Many local Dineh are also speaking out against the project, which was tabled by Navajo Nation President Ben Shelly without their knowledge or approval. According to the website of Save The Confluence, President Shelly shut the stakeholders out of local economic development plans after U.S. President Barack Obama lifted The Bennett Freeze. And then, President Shelly signed an agreement with a developer behind closed doors.
“The Canyon is still regularly visited by Hopis to deposit prayer offerings in the area of the confluence, so this development will adversely affect the sacredness of this special place”, said Leigh Kuwanwisiwma Director of the Hopi Tribe’s Cultural Preservation Office. “Because of the significance of Öngtupqa, it is extremely important for the Hopi people to preserve and protect this area from harm and wrongful exploitation.”
On top of these clear-cut threats–not to mention the back-room dealing–there are environmental concerns with the Grand Canyon Escalade.

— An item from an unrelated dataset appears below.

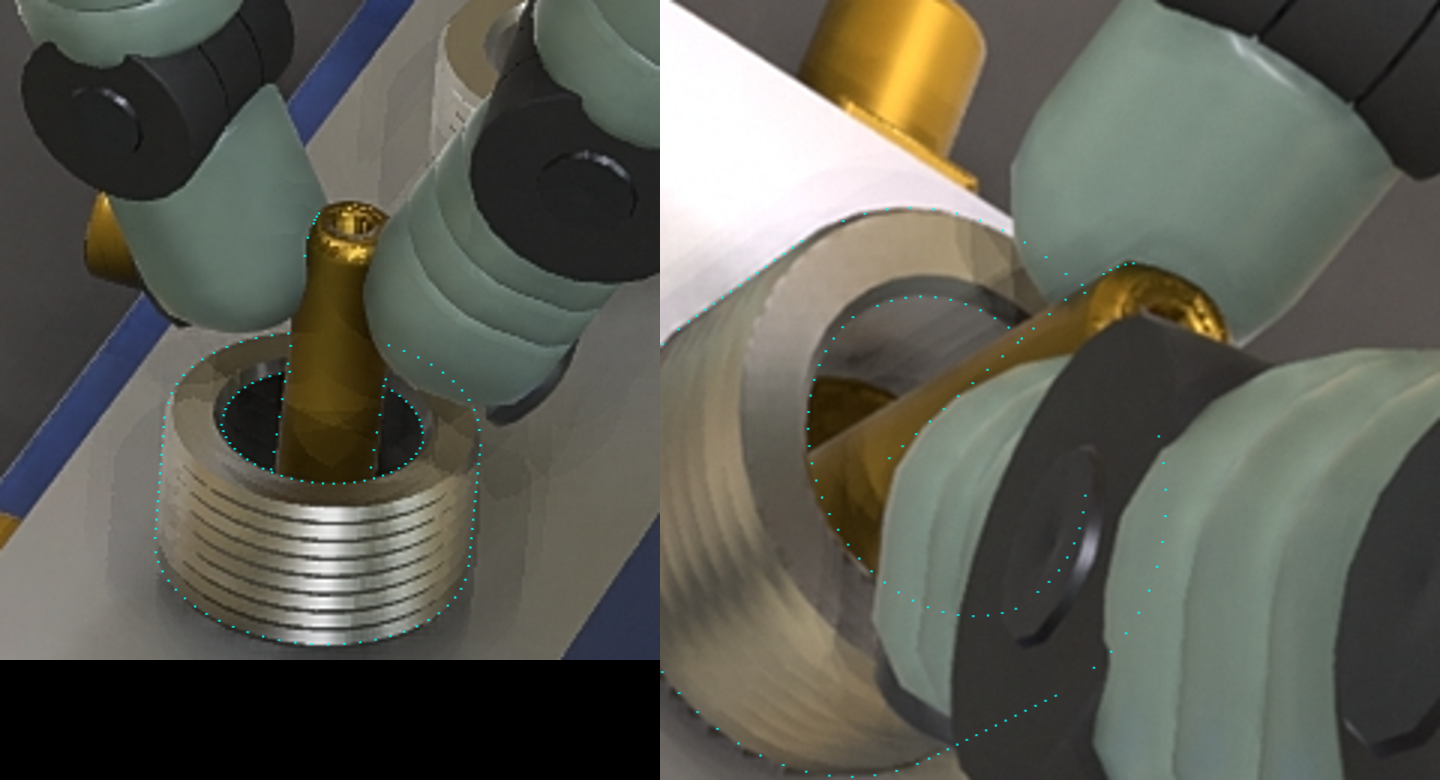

The Grand Canyon Trust observes, “There are… issues such as potential adverse effects to Blue Spring from pumping groundwater and disposing sewage. This spring is the perennial source of water for the Little Colorado River and the only remaining breeding habitat for the Grand Canyon’s endangered humpback chub. Significantly, the project would result in development below the rim, bringing noise and light pollution to the most isolated and pristine part of the Grand Canyon.